To allow the material to integrate fully with the ankle joint, a temporary external device is used to stabilize the joint area while keeping it “distracted” or open for a period of 4-6 weeks. Attached by small pins, the cylinder-shaped device serves as a shock system to keep the joint free from friction and movement until healing is complete. The device is then removed entirely, which keeps the patient’s ankle free from any metal parts.
“Within 3 weeks after surgery, we see an incorporation of tissue onto the damaged cartilage,” said Lee. “The idea here is to avoid fusion of the ankle and to add longevity to the joint. We want to give patients as much mobility as possible so they can get back to the activities they love the most.”
Lee’s patient’s range in age from 30-85. Robert Adams, 82, a retired professor, received the ankle replacement after repeated attempts at physical therapy.
“My ankle collapsed on me,” said Adams. “I didn’t like the idea of a fusion with no motion or opening up my ankle for a metal device. Following this surgery, I no longer have sharp or stabbing pains. I am continuing to improve and can get around better.”

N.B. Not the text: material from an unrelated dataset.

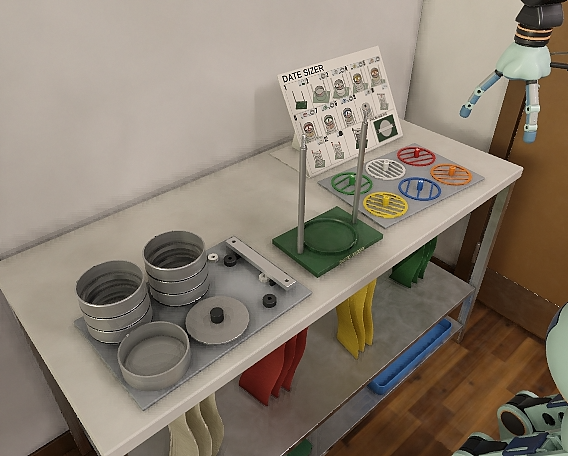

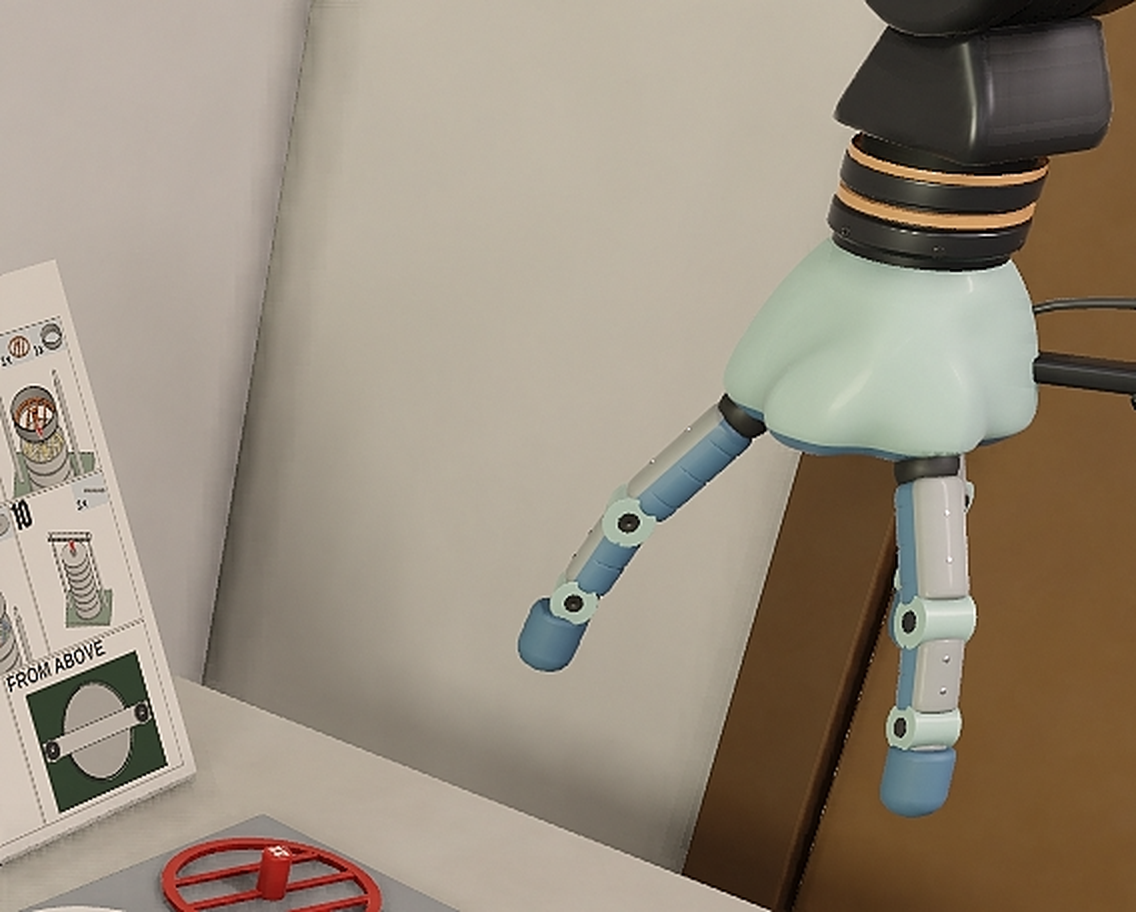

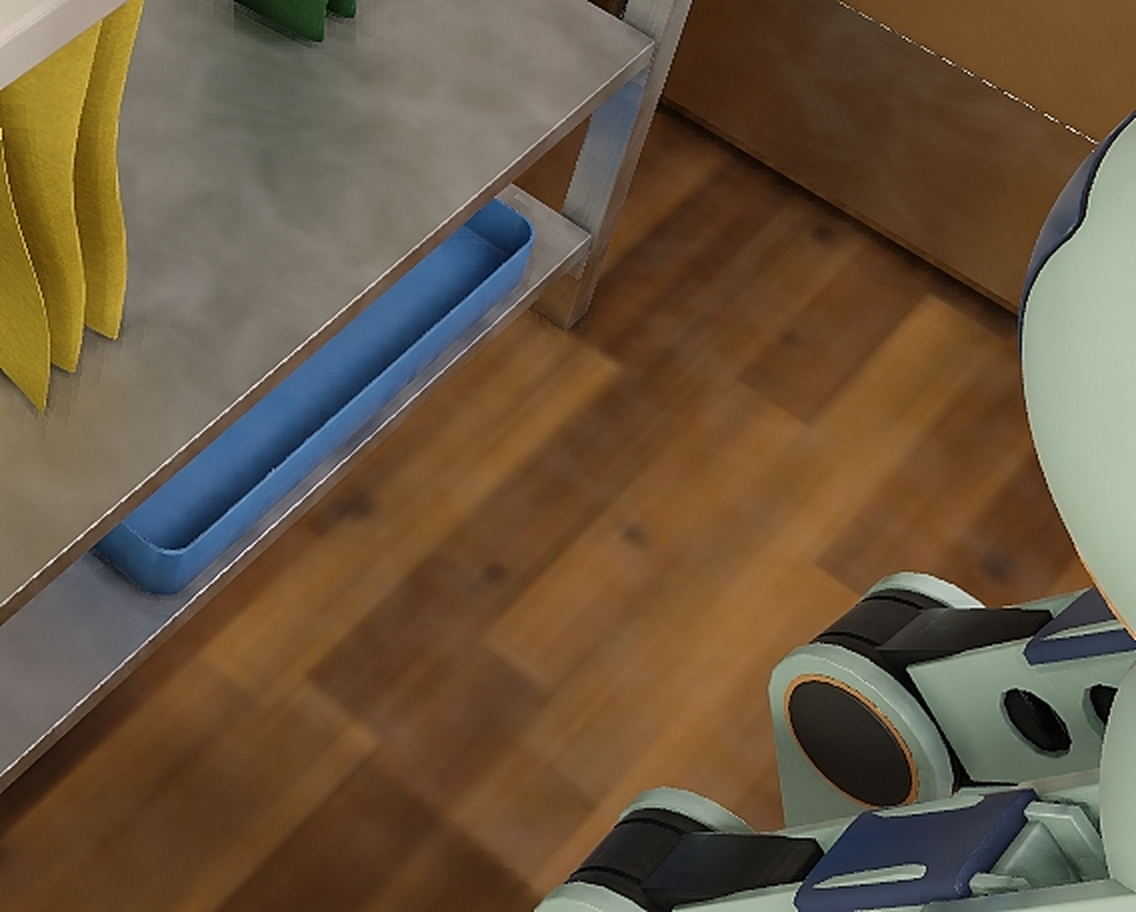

For years, patients have had the option of total joint replacement in the hips, knees, and ankle with titanium and other metal devices. While the implants are well suited for hips and knees, metal replacements for the ankle show a high level of failure and unwanted complications such as metal collapse and breakage. Once an ankle is replaced with metal, options for revision surgery are little to none.
According to the Centers for Disease Control, an estimated 46 million U.S. adults, approximately 1 in 5, report doctor-diagnosed arthritis. As the U.S. population ages, these numbers are likely to increase sharply. The number of adults with arthritis is projected to increase to 67 million by 2030, and a good proportion of U.S. adults will have limited activity as a result. Nearly two-thirds of people with arthritis are younger than 65.
This novel technique for ankle replacement and results of a study will be described in late 2008 in the Journal of Foot & Ankle Surgery.